Um gegen Künstliche Intelligenz und Roboter mittelfristig bestehen zu können, braucht es daher eine komplett neue Führung. Für diese gilt es vor allem, die Vorteile, die wir als Menschen gegenüber intelligenten Maschinen haben, zu nutzen – und das sind unsere Emotionen, Pas­sionen, unser Fühlen und im weiteren Sinne unsere Intuition. So umfasst das Modell «Singularity Leadership» viele weiche Kompetenzen, die erfolgreiche Führungskräfte in der digitalen Welt
haben sollten. 

Immer wichtiger werden zum Beispiel Introspektion, also eine nach innen gerichtete Selbstbeobachtung, sowie interpersonale und intrapersonale Intelligenz. Sie ermöglicht den Zugriff auf ein unbewusstes Wissensreservoir, in dem nicht mehr bewusst zugängliche Erinnerungen, Wahrnehmungen und Empfindungen abgespeichert sind, wodurch sich eine gute Intuition ergibt. 

Zudem spielen kommunikative Fähigkeiten für die Führungskräfte in der Digitalisierung eine besondere Rolle. Sie müssen klar kommunizieren und andere inspirieren können, dann folgen die Mitarbeiter ihnen automatisch. Für den persönlichen Erfolg sind ausserdem Lern­agilität und Leidenschaft nötig.
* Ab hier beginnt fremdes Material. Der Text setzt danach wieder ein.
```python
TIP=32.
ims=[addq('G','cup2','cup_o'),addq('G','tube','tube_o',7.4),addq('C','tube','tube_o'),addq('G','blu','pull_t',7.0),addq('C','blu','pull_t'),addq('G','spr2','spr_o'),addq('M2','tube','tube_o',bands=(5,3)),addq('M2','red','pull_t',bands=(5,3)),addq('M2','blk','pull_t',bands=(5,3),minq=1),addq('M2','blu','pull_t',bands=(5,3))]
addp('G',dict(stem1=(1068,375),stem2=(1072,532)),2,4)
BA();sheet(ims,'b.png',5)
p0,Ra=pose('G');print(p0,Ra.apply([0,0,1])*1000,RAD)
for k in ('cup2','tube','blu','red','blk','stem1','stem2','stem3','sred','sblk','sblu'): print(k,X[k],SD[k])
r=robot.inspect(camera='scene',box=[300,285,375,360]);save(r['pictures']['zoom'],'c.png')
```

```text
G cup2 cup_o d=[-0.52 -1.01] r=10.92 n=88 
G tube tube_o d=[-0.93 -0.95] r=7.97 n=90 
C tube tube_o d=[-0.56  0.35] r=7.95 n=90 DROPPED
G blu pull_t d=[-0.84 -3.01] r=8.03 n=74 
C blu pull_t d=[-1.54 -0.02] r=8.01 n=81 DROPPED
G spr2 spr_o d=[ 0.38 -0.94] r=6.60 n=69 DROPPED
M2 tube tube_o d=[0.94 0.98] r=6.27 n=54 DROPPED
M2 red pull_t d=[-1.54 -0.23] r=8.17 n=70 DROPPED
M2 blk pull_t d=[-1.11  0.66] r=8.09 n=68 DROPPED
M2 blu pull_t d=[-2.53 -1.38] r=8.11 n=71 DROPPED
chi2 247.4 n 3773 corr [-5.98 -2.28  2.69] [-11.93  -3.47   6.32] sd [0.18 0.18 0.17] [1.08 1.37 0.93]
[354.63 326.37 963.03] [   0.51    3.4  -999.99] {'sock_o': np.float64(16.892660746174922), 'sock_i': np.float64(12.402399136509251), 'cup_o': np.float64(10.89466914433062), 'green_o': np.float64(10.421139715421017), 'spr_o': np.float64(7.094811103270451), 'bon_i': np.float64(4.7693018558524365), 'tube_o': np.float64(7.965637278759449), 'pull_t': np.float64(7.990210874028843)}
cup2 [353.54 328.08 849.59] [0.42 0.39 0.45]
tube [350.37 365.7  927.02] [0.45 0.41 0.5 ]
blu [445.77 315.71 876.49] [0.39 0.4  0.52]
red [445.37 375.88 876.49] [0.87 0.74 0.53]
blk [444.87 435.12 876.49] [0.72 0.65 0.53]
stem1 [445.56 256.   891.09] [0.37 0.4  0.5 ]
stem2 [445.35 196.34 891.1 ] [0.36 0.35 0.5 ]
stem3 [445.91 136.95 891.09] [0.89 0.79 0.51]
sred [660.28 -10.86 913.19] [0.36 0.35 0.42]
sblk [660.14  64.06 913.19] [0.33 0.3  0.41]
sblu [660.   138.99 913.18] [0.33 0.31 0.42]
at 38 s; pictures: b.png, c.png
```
Wer sich nicht mit Begeisterung weiterentwickeln will, wird es in der Digitalisierung schwer haben. Lernagile Menschen sehen Chancen, wo andere Hindernisse sehen, sowie die Möglichkeit, in allen Interaktionen und Opportunitäten etwas zu lernen. Diese Lernagilität manifestiert sich auch als Mindset, nie in seinem Wissensdrang stehen zu bleiben. Wer sich ausruhen wird, kann wahrscheinlich in einigen Jahren nicht mehr mithalten.